Notice that com3 is linked with /dev/ttyUSB0 which is a USB to Serial converter device.
When you plug in your USB to Serial converter it will be assigned a device name in the /dev directory.
You can find out what it is called by searching for it like so:
ron@linux-i6yo:~> dmesg |grep ttyUSB
[21825.616981] usb 3-1: FTDI USB Serial Device converter now attached to ttyUSB0
You can further search for it in the /dev directory.
ron@linux-i6yo:~> cd /dev/
ron@linux-i6yo:/dev> ls -l ttyUSB*
crw-rw---- 1 root dialout 188, 0 Dec 12 16:14 ttyUSB0 # notice ownership is root:dialout
If you unplug a USB to Serial converter and plug it back in, the name assignment may increment up a
number.

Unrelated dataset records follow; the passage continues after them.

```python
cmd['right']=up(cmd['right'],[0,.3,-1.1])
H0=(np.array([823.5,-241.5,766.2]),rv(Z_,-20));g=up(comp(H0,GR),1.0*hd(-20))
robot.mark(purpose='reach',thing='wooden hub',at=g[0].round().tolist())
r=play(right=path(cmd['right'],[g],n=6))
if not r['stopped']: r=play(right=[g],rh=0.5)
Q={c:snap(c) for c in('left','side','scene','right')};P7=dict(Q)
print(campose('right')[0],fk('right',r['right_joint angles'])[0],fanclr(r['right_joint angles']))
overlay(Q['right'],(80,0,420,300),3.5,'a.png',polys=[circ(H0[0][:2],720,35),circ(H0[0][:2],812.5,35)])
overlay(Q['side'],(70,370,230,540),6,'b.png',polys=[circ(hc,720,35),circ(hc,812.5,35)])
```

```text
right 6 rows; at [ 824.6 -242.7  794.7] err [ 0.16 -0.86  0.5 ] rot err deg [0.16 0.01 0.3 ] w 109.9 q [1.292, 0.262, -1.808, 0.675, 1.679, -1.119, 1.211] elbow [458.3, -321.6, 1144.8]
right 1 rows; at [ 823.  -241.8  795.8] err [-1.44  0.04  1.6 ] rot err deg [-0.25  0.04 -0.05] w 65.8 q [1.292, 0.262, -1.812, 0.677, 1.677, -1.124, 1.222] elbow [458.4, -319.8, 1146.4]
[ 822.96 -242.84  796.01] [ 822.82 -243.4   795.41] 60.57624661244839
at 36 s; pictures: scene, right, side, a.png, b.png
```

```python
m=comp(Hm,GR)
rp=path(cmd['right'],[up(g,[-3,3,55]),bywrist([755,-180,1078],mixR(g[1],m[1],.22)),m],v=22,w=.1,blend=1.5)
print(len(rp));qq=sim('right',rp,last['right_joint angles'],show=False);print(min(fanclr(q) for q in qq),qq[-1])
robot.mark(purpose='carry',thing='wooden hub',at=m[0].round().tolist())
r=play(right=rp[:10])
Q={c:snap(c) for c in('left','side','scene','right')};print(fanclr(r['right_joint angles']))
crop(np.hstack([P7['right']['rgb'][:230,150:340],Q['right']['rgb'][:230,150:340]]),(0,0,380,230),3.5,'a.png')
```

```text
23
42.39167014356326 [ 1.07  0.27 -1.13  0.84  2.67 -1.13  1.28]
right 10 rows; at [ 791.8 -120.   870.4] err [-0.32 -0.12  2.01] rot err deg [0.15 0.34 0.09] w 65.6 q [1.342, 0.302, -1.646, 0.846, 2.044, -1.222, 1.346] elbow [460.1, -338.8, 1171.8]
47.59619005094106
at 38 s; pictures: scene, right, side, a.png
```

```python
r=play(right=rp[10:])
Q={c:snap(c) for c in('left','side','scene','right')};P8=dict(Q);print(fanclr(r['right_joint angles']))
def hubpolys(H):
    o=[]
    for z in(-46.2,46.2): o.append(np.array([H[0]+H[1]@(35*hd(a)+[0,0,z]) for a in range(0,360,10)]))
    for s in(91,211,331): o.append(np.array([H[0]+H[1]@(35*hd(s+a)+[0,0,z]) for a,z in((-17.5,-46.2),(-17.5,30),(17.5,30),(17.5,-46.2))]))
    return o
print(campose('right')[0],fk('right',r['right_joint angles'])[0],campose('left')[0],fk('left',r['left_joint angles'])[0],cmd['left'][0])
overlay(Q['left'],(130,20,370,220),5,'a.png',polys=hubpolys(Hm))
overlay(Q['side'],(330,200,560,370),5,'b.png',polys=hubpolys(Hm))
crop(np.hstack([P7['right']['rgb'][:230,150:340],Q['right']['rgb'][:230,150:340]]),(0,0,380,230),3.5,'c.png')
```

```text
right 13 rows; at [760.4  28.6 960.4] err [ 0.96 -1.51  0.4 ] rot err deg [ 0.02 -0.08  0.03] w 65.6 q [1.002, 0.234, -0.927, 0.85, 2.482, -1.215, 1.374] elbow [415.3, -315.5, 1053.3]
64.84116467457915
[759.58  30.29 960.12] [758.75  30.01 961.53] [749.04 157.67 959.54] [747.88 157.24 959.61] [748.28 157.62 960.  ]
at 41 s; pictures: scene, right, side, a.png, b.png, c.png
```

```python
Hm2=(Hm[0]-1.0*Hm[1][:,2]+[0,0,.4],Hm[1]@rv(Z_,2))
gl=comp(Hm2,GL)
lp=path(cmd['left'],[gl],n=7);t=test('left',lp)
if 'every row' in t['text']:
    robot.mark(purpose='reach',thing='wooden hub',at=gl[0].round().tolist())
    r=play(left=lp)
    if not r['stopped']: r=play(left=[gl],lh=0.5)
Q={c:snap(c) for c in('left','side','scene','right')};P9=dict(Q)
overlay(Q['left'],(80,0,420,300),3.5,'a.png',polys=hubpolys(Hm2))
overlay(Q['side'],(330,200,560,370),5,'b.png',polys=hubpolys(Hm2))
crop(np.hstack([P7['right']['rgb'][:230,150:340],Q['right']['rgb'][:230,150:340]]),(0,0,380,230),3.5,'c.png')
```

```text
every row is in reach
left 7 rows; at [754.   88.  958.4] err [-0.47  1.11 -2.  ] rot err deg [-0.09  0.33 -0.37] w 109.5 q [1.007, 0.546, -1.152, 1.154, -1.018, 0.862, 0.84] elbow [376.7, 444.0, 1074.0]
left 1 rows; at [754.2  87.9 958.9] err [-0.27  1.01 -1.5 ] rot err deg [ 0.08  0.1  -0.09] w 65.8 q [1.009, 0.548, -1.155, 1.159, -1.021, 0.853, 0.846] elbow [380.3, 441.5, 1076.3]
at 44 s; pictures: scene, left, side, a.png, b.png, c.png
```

So generally don’t do that and if you do, think about needing to reboot the computer or relink
the com port.
So what do you do in the ~/.wine/dosdevices directory to link the Serial Ports?
It is important that you create these symbolic links while logged into the terminal as the normal user.
Otherwise, you will get an error message when trying to connect to the ports that they are busy or in
use. Which brings us to the need of our normal user belonging to the required groups in order to have
permission to access certain hardware items. So add your user to the user group “dialout”. The image
below should help you to get this done.
Once these things are accomplished, you should be able to install N4PY in the usual way as if you were
using Windows. I do use the WINE utility “Uninstall Software “ to add and remove programs
however. So I would download N4PY, and then run “Uninstall Software” from the WINE program
group in the start menu.
There are some minor anomalies in N4PY when it is running under WINE, but if you are willing to
overlook some minor font display issues, and possibly some other little details, you should find that
N4PY functions as expected working with Linux and WINE. http://wiki.winehq.org/FAQ
I find that other applications work well with N4PY using Linux, such as MixW, N4PY remote, IPSound,
and several other windows programs. Your experience may vary.